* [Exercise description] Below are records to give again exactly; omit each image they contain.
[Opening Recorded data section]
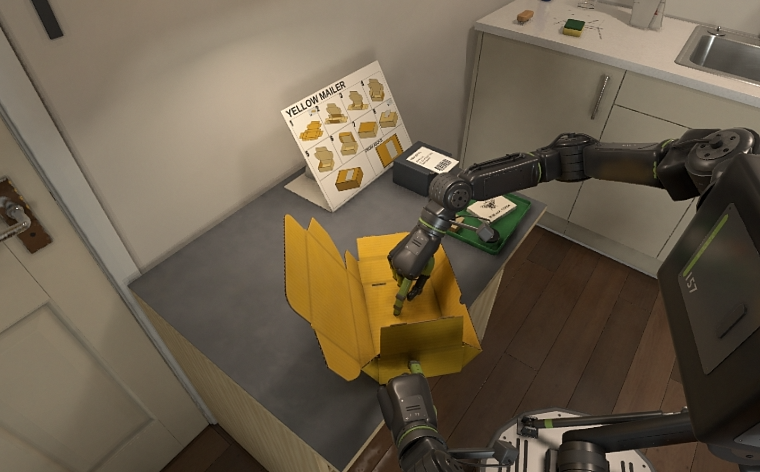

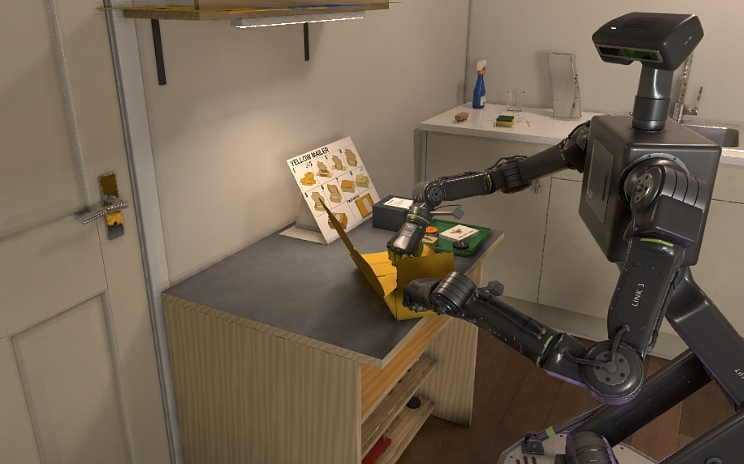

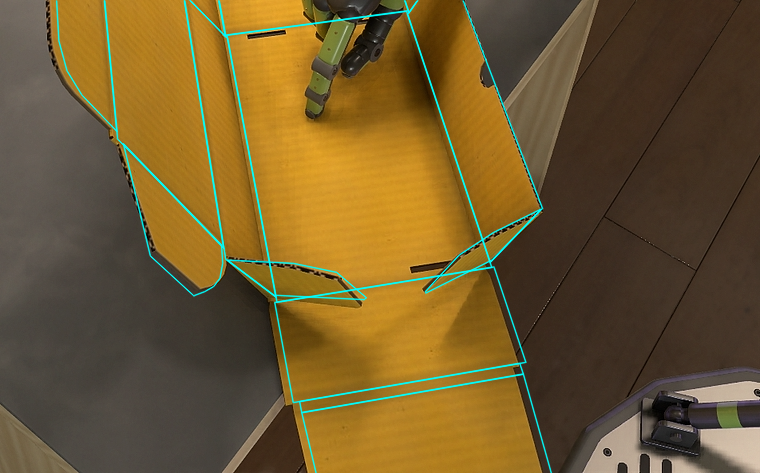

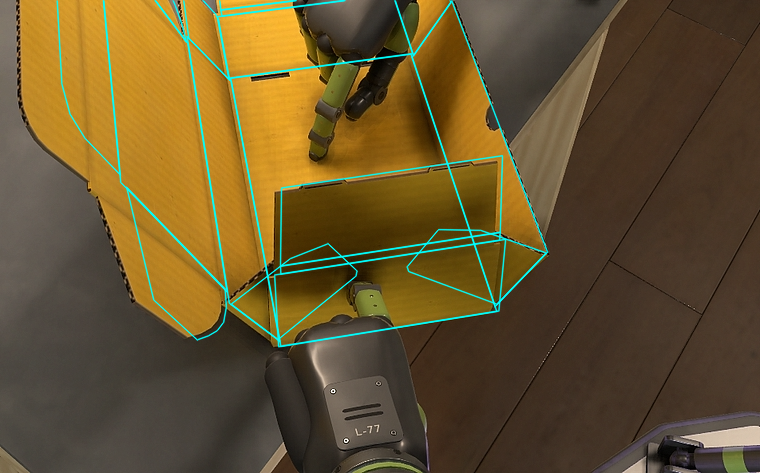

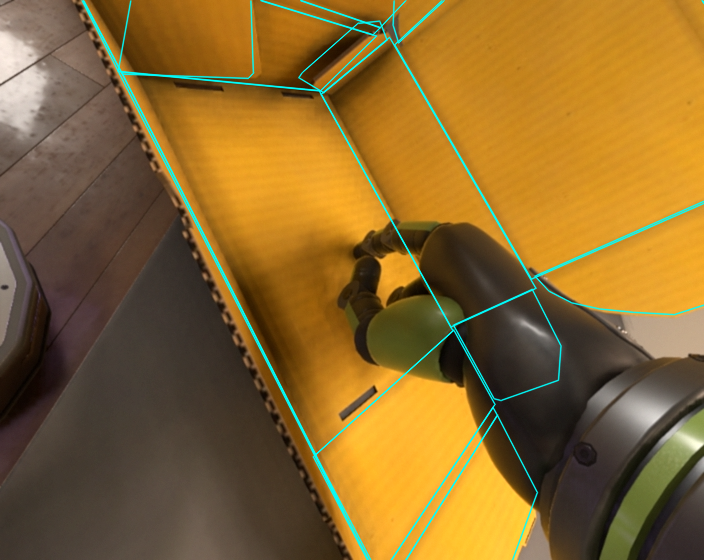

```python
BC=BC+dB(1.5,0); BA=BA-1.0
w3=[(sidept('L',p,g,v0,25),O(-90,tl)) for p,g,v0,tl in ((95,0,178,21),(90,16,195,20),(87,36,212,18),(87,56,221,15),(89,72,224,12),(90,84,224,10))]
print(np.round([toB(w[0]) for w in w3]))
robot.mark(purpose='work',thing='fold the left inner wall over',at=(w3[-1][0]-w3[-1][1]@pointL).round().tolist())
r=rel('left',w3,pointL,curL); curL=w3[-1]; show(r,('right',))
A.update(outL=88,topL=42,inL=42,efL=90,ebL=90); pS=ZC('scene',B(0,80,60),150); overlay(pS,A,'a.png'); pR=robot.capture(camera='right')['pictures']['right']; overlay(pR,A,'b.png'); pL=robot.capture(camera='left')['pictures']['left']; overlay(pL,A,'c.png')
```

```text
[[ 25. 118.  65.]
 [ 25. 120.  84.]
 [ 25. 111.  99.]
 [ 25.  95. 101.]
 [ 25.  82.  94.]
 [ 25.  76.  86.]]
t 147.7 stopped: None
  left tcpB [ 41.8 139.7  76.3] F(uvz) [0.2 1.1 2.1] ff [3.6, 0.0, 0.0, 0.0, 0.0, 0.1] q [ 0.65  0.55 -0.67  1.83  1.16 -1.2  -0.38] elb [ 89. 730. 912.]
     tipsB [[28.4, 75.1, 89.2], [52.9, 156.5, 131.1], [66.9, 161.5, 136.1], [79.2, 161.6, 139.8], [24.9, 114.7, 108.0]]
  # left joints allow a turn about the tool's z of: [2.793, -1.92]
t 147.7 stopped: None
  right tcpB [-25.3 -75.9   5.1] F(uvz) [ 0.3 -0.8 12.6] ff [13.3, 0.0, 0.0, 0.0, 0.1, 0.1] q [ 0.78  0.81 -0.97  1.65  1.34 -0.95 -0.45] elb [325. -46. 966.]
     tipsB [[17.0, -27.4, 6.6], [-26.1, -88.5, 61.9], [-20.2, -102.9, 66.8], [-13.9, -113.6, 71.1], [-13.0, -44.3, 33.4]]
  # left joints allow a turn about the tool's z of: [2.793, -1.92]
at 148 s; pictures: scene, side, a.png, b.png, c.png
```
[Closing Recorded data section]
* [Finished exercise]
```python
BC=BC+dB(1.5,0); BA=BA-1.0
w3=[(sidept('L',p,g,v0,25),O(-90,tl)) for p,g,v0,tl in ((95,0,178,21),(90,16,195,20),(87,36,212,18),(87,56,221,15),(89,72,224,12),(90,84,224,10))]
print(np.round([toB(w[0]) for w in w3]))
robot.mark(purpose='work',thing='fold the left inner wall over',at=(w3[-1][0]-w3[-1][1]@pointL).round().tolist())
r=rel('left',w3,pointL,curL); curL=w3[-1]; show(r,('right',))
A.update(outL=88,topL=42,inL=42,efL=90,ebL=90); pS=ZC('scene',B(0,80,60),150); overlay(pS,A,'a.png'); pR=robot.capture(camera='right')['pictures']['right']; overlay(pR,A,'b.png'); pL=robot.capture(camera='left')['pictures']['left']; overlay(pL,A,'c.png')
```

```text
[[ 25. 118.  65.]
 [ 25. 120.  84.]
 [ 25. 111.  99.]
 [ 25.  95. 101.]
 [ 25.  82.  94.]
 [ 25.  76.  86.]]
t 147.7 stopped: None
  left tcpB [ 41.8 139.7  76.3] F(uvz) [0.2 1.1 2.1] ff [3.6, 0.0, 0.0, 0.0, 0.0, 0.1] q [ 0.65  0.55 -0.67  1.83  1.16 -1.2  -0.38] elb [ 89. 730. 912.]
     tipsB [[28.4, 75.1, 89.2], [52.9, 156.5, 131.1], [66.9, 161.5, 136.1], [79.2, 161.6, 139.8], [24.9, 114.7, 108.0]]
  # left joints allow a turn about the tool's z of: [2.793, -1.92]
t 147.7 stopped: None
  right tcpB [-25.3 -75.9   5.1] F(uvz) [ 0.3 -0.8 12.6] ff [13.3, 0.0, 0.0, 0.0, 0.1, 0.1] q [ 0.78  0.81 -0.97  1.65  1.34 -0.95 -0.45] elb [325. -46. 966.]
     tipsB [[17.0, -27.4, 6.6], [-26.1, -88.5, 61.9], [-20.2, -102.9, 66.8], [-13.9, -113.6, 71.1], [-13.0, -44.3, 33.4]]
  # left joints allow a turn about the tool's z of: [2.793, -1.92]
at 148 s; pictures: scene, side, a.png, b.png, c.png
```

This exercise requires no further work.